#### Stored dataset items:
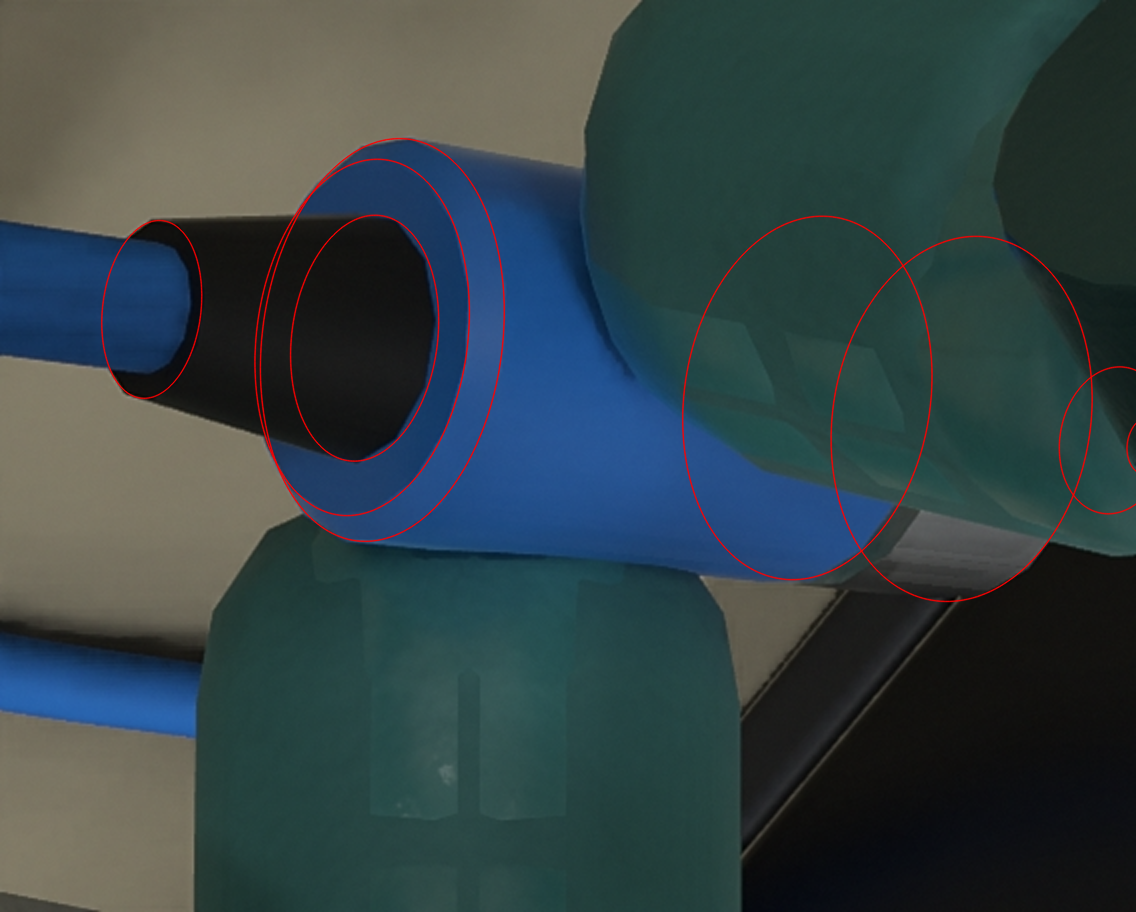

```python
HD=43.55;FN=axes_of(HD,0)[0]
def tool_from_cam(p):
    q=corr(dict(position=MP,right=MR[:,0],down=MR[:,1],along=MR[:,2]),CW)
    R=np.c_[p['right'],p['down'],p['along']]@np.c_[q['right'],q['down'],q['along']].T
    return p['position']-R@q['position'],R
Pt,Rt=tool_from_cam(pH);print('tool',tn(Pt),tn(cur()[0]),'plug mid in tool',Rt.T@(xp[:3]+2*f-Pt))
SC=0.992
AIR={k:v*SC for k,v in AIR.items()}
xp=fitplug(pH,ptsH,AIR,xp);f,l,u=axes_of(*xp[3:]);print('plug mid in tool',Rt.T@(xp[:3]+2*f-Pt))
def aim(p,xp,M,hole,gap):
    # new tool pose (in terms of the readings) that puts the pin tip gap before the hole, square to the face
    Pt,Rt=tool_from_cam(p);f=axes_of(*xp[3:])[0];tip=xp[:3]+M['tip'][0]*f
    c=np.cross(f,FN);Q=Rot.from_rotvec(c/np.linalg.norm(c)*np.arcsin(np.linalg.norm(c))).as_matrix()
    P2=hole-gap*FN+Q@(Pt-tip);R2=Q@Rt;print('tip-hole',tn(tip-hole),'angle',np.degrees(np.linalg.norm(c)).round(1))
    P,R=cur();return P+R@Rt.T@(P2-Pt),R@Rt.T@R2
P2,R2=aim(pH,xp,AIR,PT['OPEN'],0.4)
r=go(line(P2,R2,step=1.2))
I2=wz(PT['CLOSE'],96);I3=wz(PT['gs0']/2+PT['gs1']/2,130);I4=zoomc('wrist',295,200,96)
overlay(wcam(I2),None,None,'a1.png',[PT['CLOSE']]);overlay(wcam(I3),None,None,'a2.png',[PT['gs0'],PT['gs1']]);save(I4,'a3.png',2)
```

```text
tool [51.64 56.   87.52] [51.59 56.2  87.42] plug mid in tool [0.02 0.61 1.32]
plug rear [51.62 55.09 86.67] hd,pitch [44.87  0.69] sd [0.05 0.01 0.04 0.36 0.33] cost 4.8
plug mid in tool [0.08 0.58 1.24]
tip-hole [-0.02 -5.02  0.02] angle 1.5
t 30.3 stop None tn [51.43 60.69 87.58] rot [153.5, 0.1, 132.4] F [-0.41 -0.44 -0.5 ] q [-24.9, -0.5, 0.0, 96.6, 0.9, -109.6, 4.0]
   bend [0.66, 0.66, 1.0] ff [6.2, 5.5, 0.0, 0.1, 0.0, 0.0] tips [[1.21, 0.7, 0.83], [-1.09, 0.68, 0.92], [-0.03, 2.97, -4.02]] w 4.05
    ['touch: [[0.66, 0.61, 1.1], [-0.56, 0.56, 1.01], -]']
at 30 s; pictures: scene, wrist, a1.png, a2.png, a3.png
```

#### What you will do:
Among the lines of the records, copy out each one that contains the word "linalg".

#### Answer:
    c=np.cross(f,FN);Q=Rot.from_rotvec(c/np.linalg.norm(c)*np.arcsin(np.linalg.norm(c))).as_matrix()
    P2=hole-gap*FN+Q@(Pt-tip);R2=Q@Rt;print('tip-hole',tn(tip-hole),'angle',np.degrees(np.linalg.norm(c)).round(1))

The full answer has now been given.